進め方が悪いというより、実家の片付けは構造的に終わりが見えにくい作業です。物量が多いだけでなく、1点ずつ「残すか手放すか」を判断する回数がとても多く、しかもその判断基準を親と共有できていないことが多いためです。範囲を区切って少しずつ進める、判断に迷う物は「保留箱」に入れていったん先送りにする、といった工夫で負担を減らすことはできますが、「一人で全部やりきる」という前提そのものを見直してもよい場面は多くあります。

親と物の要不要でぶつかってしまいます。どうすればいいですか?

実家や持ち物は基本的に親のものなので、子の側の価値観で「これは要らないはず」と決めつけて進めると、その後の協力が得にくくなることがあります。捨てる・捨てないの話から入るのではなく、安全面(転倒しやすい動線、避難経路)など命に関わる部分から話を始める方法もあります。具体的な話し方の工夫は「実家の片付けを親と話し合うコツ」で解説しています。
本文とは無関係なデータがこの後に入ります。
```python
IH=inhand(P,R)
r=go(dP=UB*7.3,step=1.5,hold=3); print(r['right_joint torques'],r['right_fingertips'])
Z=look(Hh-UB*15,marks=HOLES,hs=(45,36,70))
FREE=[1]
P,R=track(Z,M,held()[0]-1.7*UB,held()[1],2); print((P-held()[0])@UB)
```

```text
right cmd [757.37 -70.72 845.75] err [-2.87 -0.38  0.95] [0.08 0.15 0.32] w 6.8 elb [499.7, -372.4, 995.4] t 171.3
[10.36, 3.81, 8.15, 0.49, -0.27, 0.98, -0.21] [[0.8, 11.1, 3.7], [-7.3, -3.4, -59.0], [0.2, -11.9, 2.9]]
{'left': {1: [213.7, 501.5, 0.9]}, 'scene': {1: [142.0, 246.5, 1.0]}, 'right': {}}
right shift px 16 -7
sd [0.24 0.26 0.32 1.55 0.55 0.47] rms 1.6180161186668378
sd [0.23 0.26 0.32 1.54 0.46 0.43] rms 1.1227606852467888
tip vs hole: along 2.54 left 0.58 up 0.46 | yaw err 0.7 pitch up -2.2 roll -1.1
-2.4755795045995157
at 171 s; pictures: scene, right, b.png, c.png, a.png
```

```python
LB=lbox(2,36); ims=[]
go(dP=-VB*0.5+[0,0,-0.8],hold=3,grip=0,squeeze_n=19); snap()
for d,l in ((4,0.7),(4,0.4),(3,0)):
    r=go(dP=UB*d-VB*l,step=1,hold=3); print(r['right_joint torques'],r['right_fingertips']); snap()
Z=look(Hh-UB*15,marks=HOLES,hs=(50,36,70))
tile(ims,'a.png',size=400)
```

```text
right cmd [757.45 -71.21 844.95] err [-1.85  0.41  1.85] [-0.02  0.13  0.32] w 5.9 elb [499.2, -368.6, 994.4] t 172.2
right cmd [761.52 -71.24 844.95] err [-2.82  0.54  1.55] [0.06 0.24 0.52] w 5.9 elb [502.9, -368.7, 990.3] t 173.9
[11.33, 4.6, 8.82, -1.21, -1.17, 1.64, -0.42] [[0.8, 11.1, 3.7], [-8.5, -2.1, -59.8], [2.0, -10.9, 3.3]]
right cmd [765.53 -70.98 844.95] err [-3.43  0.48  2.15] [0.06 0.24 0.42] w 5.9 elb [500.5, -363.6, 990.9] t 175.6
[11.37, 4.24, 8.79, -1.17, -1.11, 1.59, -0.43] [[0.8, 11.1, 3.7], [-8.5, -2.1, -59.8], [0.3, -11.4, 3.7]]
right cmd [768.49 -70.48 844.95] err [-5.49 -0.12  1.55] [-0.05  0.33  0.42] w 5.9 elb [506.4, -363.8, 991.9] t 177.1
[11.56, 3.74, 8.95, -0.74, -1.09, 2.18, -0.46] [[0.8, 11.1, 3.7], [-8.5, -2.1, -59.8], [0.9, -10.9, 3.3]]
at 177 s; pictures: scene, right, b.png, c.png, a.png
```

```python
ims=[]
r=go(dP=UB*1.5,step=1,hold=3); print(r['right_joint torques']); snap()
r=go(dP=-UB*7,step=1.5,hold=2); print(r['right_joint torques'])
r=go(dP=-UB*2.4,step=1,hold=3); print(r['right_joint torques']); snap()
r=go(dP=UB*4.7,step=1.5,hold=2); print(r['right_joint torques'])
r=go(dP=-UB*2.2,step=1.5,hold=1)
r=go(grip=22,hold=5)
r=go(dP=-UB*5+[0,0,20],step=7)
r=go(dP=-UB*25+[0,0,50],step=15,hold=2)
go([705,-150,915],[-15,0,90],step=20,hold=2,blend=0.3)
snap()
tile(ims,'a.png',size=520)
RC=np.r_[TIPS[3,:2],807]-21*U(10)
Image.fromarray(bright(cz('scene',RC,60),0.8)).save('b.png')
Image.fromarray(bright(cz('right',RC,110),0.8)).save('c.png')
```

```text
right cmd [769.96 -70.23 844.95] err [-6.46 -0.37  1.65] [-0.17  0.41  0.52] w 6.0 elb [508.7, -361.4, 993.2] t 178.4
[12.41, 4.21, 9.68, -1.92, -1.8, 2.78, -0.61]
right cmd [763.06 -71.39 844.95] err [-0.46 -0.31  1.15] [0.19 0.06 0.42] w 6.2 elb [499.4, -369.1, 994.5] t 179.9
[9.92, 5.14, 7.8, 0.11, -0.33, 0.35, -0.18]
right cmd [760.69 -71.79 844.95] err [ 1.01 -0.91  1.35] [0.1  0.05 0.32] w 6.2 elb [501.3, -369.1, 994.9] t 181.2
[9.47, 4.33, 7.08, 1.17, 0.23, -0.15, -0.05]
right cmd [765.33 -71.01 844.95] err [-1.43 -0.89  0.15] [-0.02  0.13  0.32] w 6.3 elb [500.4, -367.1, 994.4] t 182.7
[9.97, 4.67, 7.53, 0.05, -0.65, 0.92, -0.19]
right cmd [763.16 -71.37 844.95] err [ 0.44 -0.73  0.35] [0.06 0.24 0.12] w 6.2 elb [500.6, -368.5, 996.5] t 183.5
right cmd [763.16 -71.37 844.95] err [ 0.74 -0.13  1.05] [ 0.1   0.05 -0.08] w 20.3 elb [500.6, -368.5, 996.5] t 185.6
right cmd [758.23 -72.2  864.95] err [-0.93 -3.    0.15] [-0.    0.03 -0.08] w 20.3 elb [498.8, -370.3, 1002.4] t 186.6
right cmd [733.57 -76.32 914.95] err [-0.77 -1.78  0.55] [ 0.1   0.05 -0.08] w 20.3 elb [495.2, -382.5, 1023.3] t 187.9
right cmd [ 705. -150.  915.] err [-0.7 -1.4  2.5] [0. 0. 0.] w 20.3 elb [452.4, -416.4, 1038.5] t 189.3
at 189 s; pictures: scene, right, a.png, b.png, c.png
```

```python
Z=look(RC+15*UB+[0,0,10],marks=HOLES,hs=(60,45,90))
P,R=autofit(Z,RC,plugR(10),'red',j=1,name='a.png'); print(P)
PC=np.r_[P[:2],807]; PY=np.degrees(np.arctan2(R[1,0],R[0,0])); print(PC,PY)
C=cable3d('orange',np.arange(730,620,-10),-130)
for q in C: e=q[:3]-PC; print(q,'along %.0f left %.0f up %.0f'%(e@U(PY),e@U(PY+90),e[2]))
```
業者に頼むと高くつきそうで不安です。まとめて頼む方法はありますか?

当サイト収録の業者159社(2026年9月時点)のうち、生前整理と不用品回収の両方に対応する業者は59社(37.1%)あります。不用品回収だけでなく買取に対応する業者(79社・49.7%)であれば、価値のある物を買い取ってもらうことで、処分費用の一部を相殺できる場合もあります。1社に何でも頼めるとは限らないため、対応範囲は依頼前に確認してください。

「無料回収」をうたう業者は使っても大丈夫ですか?

国民生活センターは、市区町村から一般廃棄物処理業の許可を受けずに違法に回収を行う事業者への注意を呼びかけています。無料や格安をうたう広告であっても、市区町村のホームページや窓口で一般廃棄物処理業の許可の有無を確認し、複数社から見積もりを取って追加料金の有無を確認したうえで依頼することがすすめられています。焦って1社だけに即決するのは避けたほうがよいポイントです。

見積もりより高い金額を作業後に請求されました。どうすればいいですか?

国民生活センターは、事前の見積もりと異なる高額な料金を請求された場合、その場での支払いを断ることをすすめています。後日、納得した金額で支払う意思があることを伝えつつ、その場での即時払いには応じない、というのが基本的な対応です。不安に思った場合やトラブルになった場合は、一人で悩まず最寄りの消費生活センター(消費者ホットライン188)に相談してください。